Fin du numerus clausus en médecine
Les annonces gouvernementales ne affirmassent pas que le nombre de médecins formés va bien aggraver ni que la question des déserts médicaux sera décidée.
A la rentrée 2020, presque cinquante ans après sa conception, le numerus clausus aura évidemment disparu. Cette suppression, enseignée par le chef de l’Etat en septembre 2018 et choisie lundi 3 juin lors de l’examen de la loi santé au Sénat, doit mettre fin au gâchis humain d’une première année de médecine ultra-sélective, la Paces, où plus des trois quarts des quelque 60 000 inscrits échouent à décrocher une place dans les filières médicales. Elle doit aussi collaborer à dénouer la carence de médecins.
Mais cette promesse extraordinaire pourrait éveiller quelques déceptions. La commission des affaires sociales du Sénat a déjà mis en garde contre une « communication gouvernementale potentiellement trompeuse quant à la suppression du numerus clausus et à ses conséquences ». Et dans le monde universitaire et médical, l’affaire semble expérimentée, jusque dans les rangs feutrés des doyens de faculté de médecine : cette « suppression » du numerus clausus serait en réalité amplement en trompe-l’œil.

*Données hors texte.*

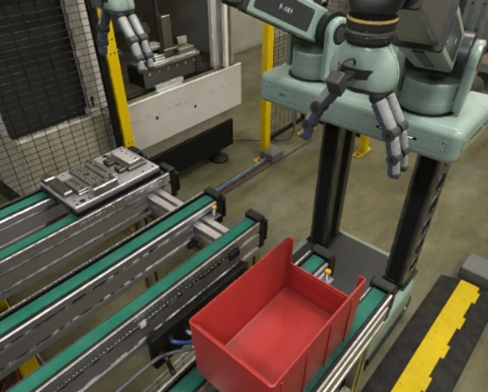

Pourquoi une telle suspicion envers une mesure pourtant amplement saluée ? Certes, le nombre de places ouvertes dans les filières des études de santé (médecine, maïeutique, odontologie, pharmacie) ne sera plus établi par l’Etat pour chacune des trente-sept facultés françaises (13 523, dont 8 205 en médecine à la rentrée 2018). Mais il restera : aux universités désormais de fixer ce contingentement, en fonction de leurs capacités de formation et des besoins de santé du territoire, « sur avis conforme de l’agence régionale de santé [ARS] », et au regard « d’objectifs nationaux pluriannuels relatifs au nombre de professionnels à former établis par l’Etat ». Il y aura donc toujours un chiffre couperet.

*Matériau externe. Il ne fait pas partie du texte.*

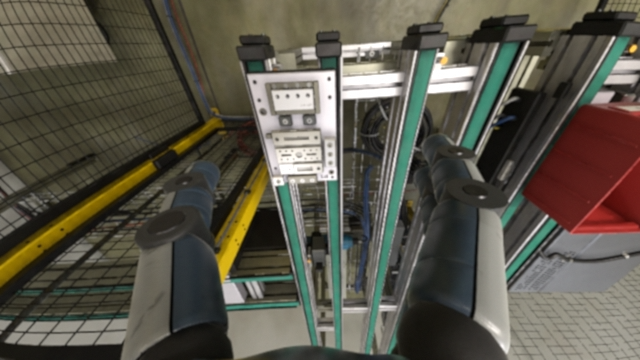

« On va avoir une forte désillusion »
Si la transformation apparaît comme source d’une plus grande souplesse, difficile en revanche d’y voir un changement. « On laisse croire qu’on va ouvrir les vannes pour rejoindre les études médicales, que ça va être “open bar”, alors que ce ne sera pas du tout le cas », pointe un universitaire.

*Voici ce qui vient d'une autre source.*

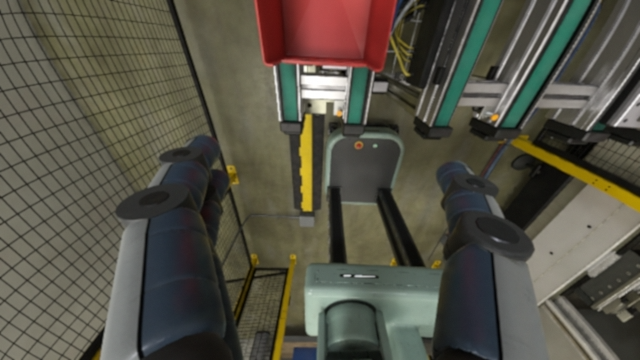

Le chef de l’Etat a beau annoncer qu’« il n’y aura plus de concours à la fin de la première année », des épreuves sélectives – en cours de définition, elles seront précisées par décret – viendront le remplacer. Au même temps, la Paces, première année aboutissant à ces épreuves, elle aussi enseignée comme « supprimée », va persister dans une version proche, même si des voies alternatives vont monter en force.